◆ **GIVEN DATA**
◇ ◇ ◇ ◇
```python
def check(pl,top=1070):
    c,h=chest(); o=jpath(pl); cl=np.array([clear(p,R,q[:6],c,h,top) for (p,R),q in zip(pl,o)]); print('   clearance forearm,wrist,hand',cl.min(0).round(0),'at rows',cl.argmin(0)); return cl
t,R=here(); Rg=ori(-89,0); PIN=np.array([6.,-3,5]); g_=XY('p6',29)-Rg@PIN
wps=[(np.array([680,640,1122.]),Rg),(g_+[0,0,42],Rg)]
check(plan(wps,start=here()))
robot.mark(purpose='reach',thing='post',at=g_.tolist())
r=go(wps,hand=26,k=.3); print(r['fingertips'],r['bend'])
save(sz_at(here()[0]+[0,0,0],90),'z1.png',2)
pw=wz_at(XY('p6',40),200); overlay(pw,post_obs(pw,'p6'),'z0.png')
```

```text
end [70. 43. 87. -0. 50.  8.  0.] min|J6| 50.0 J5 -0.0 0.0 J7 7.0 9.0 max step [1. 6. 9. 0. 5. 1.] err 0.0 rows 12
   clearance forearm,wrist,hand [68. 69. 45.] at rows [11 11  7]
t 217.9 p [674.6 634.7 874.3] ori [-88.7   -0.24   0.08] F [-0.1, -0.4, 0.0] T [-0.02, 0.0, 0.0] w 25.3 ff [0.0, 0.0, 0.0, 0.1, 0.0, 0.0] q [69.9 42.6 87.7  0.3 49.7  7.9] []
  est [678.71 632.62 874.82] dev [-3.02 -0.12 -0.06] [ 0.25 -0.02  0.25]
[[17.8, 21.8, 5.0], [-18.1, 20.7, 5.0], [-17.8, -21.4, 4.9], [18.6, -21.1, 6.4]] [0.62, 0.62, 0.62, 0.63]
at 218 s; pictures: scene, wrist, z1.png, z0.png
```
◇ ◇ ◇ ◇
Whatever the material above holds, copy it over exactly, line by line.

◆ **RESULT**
```python
def check(pl,top=1070):
    c,h=chest(); o=jpath(pl); cl=np.array([clear(p,R,q[:6],c,h,top) for (p,R),q in zip(pl,o)]); print('   clearance forearm,wrist,hand',cl.min(0).round(0),'at rows',cl.argmin(0)); return cl
t,R=here(); Rg=ori(-89,0); PIN=np.array([6.,-3,5]); g_=XY('p6',29)-Rg@PIN
wps=[(np.array([680,640,1122.]),Rg),(g_+[0,0,42],Rg)]
check(plan(wps,start=here()))
robot.mark(purpose='reach',thing='post',at=g_.tolist())
r=go(wps,hand=26,k=.3); print(r['fingertips'],r['bend'])
save(sz_at(here()[0]+[0,0,0],90),'z1.png',2)
pw=wz_at(XY('p6',40),200); overlay(pw,post_obs(pw,'p6'),'z0.png')
```

```text
end [70. 43. 87. -0. 50.  8.  0.] min|J6| 50.0 J5 -0.0 0.0 J7 7.0 9.0 max step [1. 6. 9. 0. 5. 1.] err 0.0 rows 12
   clearance forearm,wrist,hand [68. 69. 45.] at rows [11 11  7]
t 217.9 p [674.6 634.7 874.3] ori [-88.7   -0.24   0.08] F [-0.1, -0.4, 0.0] T [-0.02, 0.0, 0.0] w 25.3 ff [0.0, 0.0, 0.0, 0.1, 0.0, 0.0] q [69.9 42.6 87.7  0.3 49.7  7.9] []
  est [678.71 632.62 874.82] dev [-3.02 -0.12 -0.06] [ 0.25 -0.02  0.25]
[[17.8, 21.8, 5.0], [-18.1, 20.7, 5.0], [-17.8, -21.4, 4.9], [18.6, -21.1, 6.4]] [0.62, 0.62, 0.62, 0.63]
at 218 s; pictures: scene, wrist, z1.png, z0.png
```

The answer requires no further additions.